Cela peut-il changer notre regard sur le monde ? 

F.M. C’est une école de douceur et de tendresse. On ne juge pas les choses, mais on cherche à les regarder. La pleine présence et la bienveillance aimante sont les deux ailes d’un même oiseau. Parler de bienveillance nous aide à sortir de cette idée de performance ou de toute-puissance sur le monde qu’on associe à tort à la méditation. Si elle nous rend plus conscients, ce n’est pas pour être plus efficace, mais pour avoir plus de patience et d’amitié, que ce soit pour le moment présent ou pour les autres. Le tout-contrôle n’est pas la voie de l’amour, les chrétiens le savent bien.

S'agit-il d'altruisme ?
F.M. Oui, à ceci près que la bienveillance aimante s’exerce tout autant vis- à-vis de soi-même que vis-à-vis des autres. La méditation ne répond pas à la question de la source de l’amour, mais nous aide à en faire l’expérience. Des chrétiens me disent que méditer les aide à retrouver le contact avec leur cœur, à regarder avec plus de douceur leurs propres blessures. Les Occidentaux sont souvent trop durs avec eux-mêmes... Voir la méditation comme un détachement est une idée fausse et contradictoire, car la bienveillance aimante est au contraire un travail pour sortir de sa tour d’ivoire et se découvrir le cœur grand ouvert au monde.

C'est ce que vous avez expérimenté ?
F.M. Absolument.
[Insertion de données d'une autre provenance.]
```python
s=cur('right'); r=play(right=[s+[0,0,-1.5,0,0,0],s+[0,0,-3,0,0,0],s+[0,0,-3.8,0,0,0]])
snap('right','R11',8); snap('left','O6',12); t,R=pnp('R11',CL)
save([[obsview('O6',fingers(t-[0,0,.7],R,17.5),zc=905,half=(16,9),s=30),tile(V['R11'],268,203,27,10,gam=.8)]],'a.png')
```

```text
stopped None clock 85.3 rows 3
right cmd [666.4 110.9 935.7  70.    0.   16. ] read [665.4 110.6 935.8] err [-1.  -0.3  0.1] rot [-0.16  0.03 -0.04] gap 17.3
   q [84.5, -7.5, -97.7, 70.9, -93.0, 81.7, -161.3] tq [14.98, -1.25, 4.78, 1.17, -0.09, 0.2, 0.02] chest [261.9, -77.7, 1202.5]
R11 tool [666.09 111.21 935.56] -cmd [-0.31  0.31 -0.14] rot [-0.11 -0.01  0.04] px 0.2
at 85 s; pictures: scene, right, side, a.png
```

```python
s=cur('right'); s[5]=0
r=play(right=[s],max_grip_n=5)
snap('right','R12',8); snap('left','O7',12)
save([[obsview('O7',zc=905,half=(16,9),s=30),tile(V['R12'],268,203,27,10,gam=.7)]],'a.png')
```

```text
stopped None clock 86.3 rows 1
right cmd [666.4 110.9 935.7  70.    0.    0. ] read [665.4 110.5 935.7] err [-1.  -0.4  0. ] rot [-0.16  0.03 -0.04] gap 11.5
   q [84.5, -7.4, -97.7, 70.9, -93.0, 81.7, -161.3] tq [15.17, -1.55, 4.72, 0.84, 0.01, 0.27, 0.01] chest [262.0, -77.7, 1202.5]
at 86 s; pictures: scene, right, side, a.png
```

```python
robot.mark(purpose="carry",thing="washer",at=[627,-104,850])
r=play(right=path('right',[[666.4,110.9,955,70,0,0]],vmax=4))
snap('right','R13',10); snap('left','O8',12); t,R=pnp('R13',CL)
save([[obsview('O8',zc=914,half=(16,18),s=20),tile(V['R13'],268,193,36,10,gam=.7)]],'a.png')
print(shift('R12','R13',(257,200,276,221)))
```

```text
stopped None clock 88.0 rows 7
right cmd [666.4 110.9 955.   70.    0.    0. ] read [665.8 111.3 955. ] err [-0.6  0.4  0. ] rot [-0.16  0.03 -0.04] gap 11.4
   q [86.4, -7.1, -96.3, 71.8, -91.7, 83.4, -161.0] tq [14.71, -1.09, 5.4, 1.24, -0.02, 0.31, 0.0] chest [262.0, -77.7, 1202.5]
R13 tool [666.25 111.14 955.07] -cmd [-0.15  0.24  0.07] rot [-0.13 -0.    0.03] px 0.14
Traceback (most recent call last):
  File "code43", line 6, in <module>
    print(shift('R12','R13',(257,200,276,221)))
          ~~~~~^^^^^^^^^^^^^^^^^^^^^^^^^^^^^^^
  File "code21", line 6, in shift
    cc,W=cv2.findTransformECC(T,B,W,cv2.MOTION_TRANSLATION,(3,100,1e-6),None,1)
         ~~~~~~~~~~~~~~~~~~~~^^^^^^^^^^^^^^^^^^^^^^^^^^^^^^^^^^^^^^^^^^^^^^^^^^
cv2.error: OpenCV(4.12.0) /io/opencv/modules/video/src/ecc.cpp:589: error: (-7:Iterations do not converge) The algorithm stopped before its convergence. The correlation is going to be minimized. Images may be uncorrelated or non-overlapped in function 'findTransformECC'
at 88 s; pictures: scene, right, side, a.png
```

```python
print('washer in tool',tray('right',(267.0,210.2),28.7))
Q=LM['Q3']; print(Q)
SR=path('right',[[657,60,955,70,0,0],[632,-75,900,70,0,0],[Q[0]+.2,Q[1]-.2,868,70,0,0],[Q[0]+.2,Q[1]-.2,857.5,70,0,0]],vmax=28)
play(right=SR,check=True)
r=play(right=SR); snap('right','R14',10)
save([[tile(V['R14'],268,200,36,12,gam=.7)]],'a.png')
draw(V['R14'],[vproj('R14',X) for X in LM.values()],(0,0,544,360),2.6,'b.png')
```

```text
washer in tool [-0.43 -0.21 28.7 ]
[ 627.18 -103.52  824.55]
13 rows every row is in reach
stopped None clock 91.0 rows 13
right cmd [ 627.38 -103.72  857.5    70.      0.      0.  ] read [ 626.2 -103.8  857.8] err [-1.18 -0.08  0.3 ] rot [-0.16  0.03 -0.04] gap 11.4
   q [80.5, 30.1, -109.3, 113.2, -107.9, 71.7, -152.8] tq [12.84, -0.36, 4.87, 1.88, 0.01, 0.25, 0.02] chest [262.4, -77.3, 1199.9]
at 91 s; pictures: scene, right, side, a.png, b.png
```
Je raconte dans mon livre, Frappe le ciel, écoute le bruit, ce long chemin. Méditer m’a sorti de la souffrance d’une enfance privée d’amour et m’a fait découvrir un rapport sain à la bienveillance. La méditation - et les rencontres que j’ai faites avec elle - m’a appris à faire confiance à l’amour et à m’en nourrir pour moi- même. Au début, je venais pour me « débarrasser » de ce que je n’aimais pas en moi et, 25 ans plus tard, non seulement je n’ai rien éliminé de ce que je suis, mais j’ai dû l’embrasser, le prendre dans mes bras comme un bébé meurtri et faire la paix avec tout cela. Je n’allais pas éliminer mes souffrances en leur tapant dessus ou en les ignorant, mais par une attention bienveillante à leur égard. Méditer ne nous apprend pas à mieux contrôler les choses, mais à travailler avec tout ce qui nous arrive dans la vie, les joies comme les peines, les difficultés comme les grâces. Prendre les épreuves non comme des tuiles à éviter mais comme des occasions de grandir et d’ouvrir davantage son cœur.

Méditer, c'est se réconcilier avec soi ?
F.M. Ce n’est pas tant un travail sur soi que sur le plus proche pour le découvrir. Et notre plus proche, c’est nous-mêmes. Penser cela, ce n’est pas de l’orgueil, car l’orgueilleux ne s’aime pas. On a trop opposé l’amour pour soi et celui pour les autres. Aimer quelqu’un peut nous aider à nous aimer et se guérir soi-même peut guérir les autres. Une mère qui baigne d’amour pour son enfant éprouvera aussi de la bienveillance pour sa collègue de bureau. Car là où il y a l’amour, il irradie.